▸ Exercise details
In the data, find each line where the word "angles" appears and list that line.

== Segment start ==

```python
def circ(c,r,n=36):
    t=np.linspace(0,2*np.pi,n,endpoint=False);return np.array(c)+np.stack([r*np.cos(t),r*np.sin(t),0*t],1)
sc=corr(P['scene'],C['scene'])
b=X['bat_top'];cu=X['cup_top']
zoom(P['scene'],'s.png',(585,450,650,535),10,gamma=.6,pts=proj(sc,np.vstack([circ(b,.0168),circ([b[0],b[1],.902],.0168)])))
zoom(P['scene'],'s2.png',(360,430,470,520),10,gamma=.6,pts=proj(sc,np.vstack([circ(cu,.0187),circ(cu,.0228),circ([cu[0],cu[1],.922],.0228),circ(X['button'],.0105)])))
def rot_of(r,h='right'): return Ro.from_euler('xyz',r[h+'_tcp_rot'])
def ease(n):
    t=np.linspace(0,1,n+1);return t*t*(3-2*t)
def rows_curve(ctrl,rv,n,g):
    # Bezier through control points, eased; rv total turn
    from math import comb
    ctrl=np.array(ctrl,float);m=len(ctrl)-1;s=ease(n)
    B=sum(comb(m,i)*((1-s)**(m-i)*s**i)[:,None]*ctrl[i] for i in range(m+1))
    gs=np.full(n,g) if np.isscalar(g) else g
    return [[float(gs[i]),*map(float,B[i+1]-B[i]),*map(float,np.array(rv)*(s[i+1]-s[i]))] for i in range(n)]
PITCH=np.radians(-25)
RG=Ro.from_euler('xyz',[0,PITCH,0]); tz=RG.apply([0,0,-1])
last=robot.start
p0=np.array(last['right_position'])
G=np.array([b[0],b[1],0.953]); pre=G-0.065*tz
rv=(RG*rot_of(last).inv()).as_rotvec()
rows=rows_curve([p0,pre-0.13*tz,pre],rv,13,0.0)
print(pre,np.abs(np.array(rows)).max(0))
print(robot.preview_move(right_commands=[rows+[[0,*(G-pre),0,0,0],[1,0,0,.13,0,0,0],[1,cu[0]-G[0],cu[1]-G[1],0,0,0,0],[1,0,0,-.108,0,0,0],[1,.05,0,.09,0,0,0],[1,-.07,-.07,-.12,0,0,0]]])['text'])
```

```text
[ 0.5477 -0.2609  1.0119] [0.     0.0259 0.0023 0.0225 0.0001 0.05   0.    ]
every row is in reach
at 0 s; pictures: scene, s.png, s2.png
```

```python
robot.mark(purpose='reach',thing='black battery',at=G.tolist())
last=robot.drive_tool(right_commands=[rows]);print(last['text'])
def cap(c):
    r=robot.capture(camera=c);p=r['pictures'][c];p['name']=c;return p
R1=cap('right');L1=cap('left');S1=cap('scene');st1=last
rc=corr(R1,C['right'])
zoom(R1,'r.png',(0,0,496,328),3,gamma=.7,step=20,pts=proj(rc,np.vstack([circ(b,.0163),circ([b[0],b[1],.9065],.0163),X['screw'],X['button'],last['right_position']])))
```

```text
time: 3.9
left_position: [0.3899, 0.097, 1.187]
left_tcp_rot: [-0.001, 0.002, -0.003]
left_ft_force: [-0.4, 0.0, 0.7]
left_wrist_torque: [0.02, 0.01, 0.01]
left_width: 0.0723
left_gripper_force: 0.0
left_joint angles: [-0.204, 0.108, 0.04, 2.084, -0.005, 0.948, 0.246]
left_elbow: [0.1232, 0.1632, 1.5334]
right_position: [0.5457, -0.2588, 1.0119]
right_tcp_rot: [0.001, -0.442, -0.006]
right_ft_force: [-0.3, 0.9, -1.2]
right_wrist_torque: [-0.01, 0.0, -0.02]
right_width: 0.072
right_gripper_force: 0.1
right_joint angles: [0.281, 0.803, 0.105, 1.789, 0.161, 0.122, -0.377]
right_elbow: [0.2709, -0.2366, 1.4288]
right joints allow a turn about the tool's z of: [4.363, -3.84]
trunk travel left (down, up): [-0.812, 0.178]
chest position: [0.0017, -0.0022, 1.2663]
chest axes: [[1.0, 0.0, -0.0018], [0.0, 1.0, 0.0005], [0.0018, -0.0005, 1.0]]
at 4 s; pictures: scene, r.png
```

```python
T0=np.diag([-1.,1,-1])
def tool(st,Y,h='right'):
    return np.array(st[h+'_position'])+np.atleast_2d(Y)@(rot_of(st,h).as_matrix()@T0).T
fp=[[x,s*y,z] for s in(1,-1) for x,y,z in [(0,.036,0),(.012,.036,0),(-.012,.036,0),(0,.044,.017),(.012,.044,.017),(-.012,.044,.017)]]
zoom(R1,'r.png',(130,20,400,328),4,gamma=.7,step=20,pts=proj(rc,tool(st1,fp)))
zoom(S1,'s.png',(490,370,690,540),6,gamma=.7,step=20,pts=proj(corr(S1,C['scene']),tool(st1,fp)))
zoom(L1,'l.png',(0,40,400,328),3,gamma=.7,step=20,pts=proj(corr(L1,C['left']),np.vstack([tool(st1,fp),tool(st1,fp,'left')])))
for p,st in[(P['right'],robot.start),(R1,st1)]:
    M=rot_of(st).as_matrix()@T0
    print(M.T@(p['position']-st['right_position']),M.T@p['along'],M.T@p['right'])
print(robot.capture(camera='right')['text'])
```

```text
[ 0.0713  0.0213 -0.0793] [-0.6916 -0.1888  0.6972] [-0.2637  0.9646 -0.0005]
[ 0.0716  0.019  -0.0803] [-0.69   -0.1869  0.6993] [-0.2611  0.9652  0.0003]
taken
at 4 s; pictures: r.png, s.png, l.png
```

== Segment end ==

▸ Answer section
left_joint angles: [-0.204, 0.108, 0.04, 2.084, -0.005, 0.948, 0.246]
right_joint angles: [0.281, 0.803, 0.105, 1.789, 0.161, 0.122, -0.377]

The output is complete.